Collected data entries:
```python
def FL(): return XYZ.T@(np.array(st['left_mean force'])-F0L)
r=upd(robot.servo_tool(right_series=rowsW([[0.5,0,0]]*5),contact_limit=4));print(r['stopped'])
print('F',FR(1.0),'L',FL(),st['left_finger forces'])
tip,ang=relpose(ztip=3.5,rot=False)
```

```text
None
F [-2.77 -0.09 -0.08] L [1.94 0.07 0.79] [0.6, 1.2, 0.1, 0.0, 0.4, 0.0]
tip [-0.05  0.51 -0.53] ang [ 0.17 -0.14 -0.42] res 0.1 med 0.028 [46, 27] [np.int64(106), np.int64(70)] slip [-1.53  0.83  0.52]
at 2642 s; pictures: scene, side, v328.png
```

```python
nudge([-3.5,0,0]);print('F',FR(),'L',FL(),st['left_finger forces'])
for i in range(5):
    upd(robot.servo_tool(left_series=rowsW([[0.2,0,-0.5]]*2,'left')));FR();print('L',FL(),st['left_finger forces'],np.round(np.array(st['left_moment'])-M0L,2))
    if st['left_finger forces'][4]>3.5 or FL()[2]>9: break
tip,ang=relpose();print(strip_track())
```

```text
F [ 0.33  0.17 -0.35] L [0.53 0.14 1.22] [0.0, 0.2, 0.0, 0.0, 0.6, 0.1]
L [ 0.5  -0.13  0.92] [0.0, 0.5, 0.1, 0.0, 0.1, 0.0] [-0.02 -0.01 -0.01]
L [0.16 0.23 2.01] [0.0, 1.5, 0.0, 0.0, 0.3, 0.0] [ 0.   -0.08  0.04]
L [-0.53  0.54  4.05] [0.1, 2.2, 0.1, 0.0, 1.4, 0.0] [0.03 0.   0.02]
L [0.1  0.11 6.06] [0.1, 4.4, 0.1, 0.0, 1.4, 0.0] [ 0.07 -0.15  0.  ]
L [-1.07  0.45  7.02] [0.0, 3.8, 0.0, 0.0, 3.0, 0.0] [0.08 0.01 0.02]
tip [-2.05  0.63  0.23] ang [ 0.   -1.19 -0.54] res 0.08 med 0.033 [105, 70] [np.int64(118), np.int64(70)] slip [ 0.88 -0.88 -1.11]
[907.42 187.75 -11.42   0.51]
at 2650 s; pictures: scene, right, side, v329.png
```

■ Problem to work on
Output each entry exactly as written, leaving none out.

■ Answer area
```python
def FL(): return XYZ.T@(np.array(st['left_mean force'])-F0L)
r=upd(robot.servo_tool(right_series=rowsW([[0.5,0,0]]*5),contact_limit=4));print(r['stopped'])
print('F',FR(1.0),'L',FL(),st['left_finger forces'])
tip,ang=relpose(ztip=3.5,rot=False)
```

```text
None
F [-2.77 -0.09 -0.08] L [1.94 0.07 0.79] [0.6, 1.2, 0.1, 0.0, 0.4, 0.0]
tip [-0.05  0.51 -0.53] ang [ 0.17 -0.14 -0.42] res 0.1 med 0.028 [46, 27] [np.int64(106), np.int64(70)] slip [-1.53  0.83  0.52]
at 2642 s; pictures: scene, side, v328.png
```

```python
nudge([-3.5,0,0]);print('F',FR(),'L',FL(),st['left_finger forces'])
for i in range(5):
    upd(robot.servo_tool(left_series=rowsW([[0.2,0,-0.5]]*2,'left')));FR();print('L',FL(),st['left_finger forces'],np.round(np.array(st['left_moment'])-M0L,2))
    if st['left_finger forces'][4]>3.5 or FL()[2]>9: break
tip,ang=relpose();print(strip_track())
```

```text
F [ 0.33  0.17 -0.35] L [0.53 0.14 1.22] [0.0, 0.2, 0.0, 0.0, 0.6, 0.1]
L [ 0.5  -0.13  0.92] [0.0, 0.5, 0.1, 0.0, 0.1, 0.0] [-0.02 -0.01 -0.01]
L [0.16 0.23 2.01] [0.0, 1.5, 0.0, 0.0, 0.3, 0.0] [ 0.   -0.08  0.04]
L [-0.53  0.54  4.05] [0.1, 2.2, 0.1, 0.0, 1.4, 0.0] [0.03 0.   0.02]
L [0.1  0.11 6.06] [0.1, 4.4, 0.1, 0.0, 1.4, 0.0] [ 0.07 -0.15  0.  ]
L [-1.07  0.45  7.02] [0.0, 3.8, 0.0, 0.0, 3.0, 0.0] [0.08 0.01 0.02]
tip [-2.05  0.63  0.23] ang [ 0.   -1.19 -0.54] res 0.08 med 0.033 [105, 70] [np.int64(118), np.int64(70)] slip [ 0.88 -0.88 -1.11]
[907.42 187.75 -11.42   0.51]
at 2650 s; pictures: scene, right, side, v329.png
```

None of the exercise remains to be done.